After Westpoint collapsed and the investment income stopped coming in to fund their loan, the Al Nassers approached the Financial Ombudsman Service (FOS) for help.

FOS said it could not act as Power Loan was not a member. BusinessDay verified the company which ran Power Loan, National Finance and Trading, only signed up as a member in 2013. FOS is a private complaints resolution service funded by financial institutions according to the numbers of complaints against them.

Likewise, although with a good deal more dithering, the Credit Ombudsman Service (COSL) took four years to respond to the Al Nassers’ complaints, only to say they were “unable to act”.

“The law did not impose an obligation on a credit provider to make loan repayments or verify the information provided by the borrower,” said the explanation.

“Accordingly while Perpetual/Advantedge did not fully comply with their lending guidelines but have substantially obtained consistent information regarding the applicants’ financial position.

“Rather the complainant and Mr Al Nasser appear to have willingly entered into the loans.

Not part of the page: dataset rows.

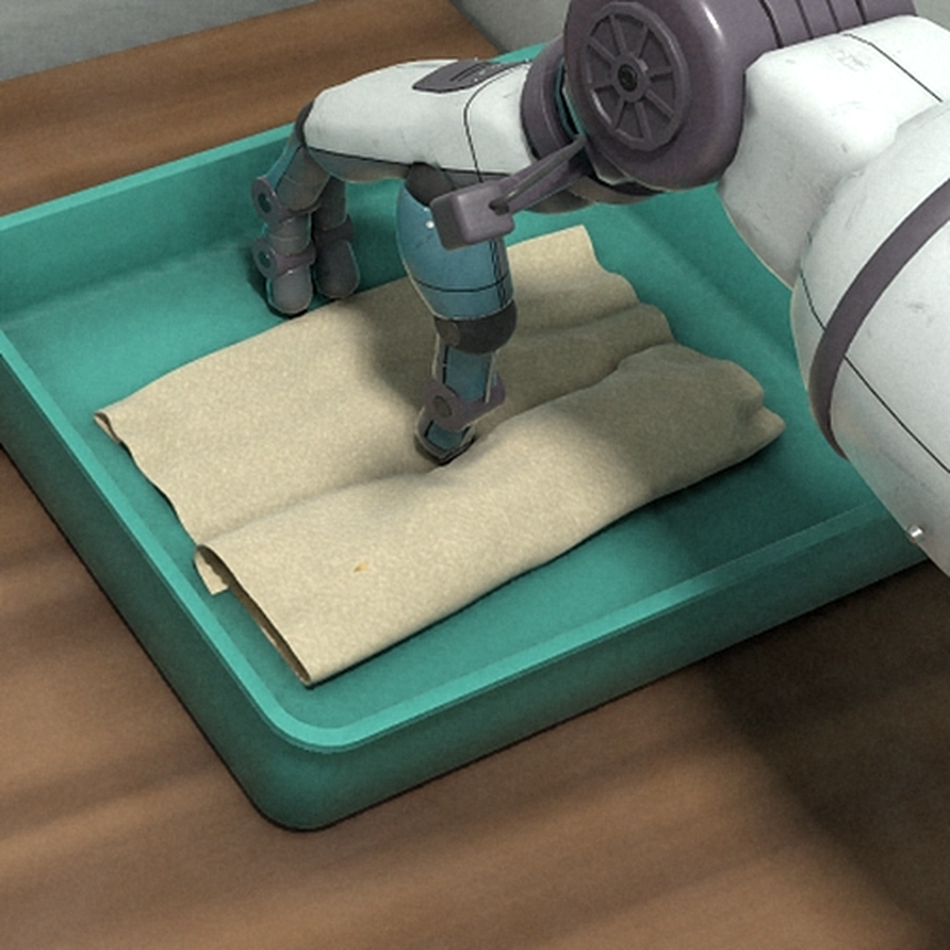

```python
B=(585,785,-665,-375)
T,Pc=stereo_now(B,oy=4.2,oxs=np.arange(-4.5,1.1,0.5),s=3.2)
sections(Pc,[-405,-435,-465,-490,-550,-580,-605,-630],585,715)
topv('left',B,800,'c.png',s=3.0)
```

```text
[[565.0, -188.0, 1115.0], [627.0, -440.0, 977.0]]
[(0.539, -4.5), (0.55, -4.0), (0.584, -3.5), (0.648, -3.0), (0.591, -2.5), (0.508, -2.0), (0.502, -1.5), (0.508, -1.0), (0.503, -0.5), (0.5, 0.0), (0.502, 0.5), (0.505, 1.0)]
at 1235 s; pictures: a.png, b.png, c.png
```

“Additionally, the Contracts Review Act does not protect a borrower who has been foolish, gullible or greedy,” the letter from the Credit Ombudsman said.

The Australian Securities and Investments Commission was also approached by the Al Nassers but the corporate regulator said it could not act as Ms Al Nasser’s loan sat within the old Consumer Credit Code.

ASIC is now under pressure from an impending Senate Inquiry into its effectiveness, to which consumer activist Denise Brailey has filed evidence of hundreds of cases of fraud in loan documentation.

Ms Al Nasser never saw a “loan service calculator” or the income page that indicated her husband’s salary was $125,000.

BusinessDay reviewed the documents and found the income pages were not initialled by either Mr or Ms Al Nasser.

When Ms Al Nasser approached Power Loan for assistance, the indicted director, Stephen McArdle said he would “give her $40,000 if she doesn’t talk to the media”.

BusinessDay sighted four payments of $10,000 over the period September 2006 to November 2006.

The stress of financial troubles broke up the Al Nasser’s marriage. Ms Al Nasser now looks after her six children and has to rely on financial assistance from other family members as well as her former husband.

“Everyone is trying to push the blame to someone else. These government bodies open for nothing. There is no point having them there,” Ms Al Nasser said.

Perpetual said it was not responsible for the Al Nasser predicament as it was only acting as “trustee for a number of mortgage trusts.

“Given our clients are the mortgage providers, it is more appropriate that they comment on their direct client matters,” a Perpetual Trustees spokesperson said.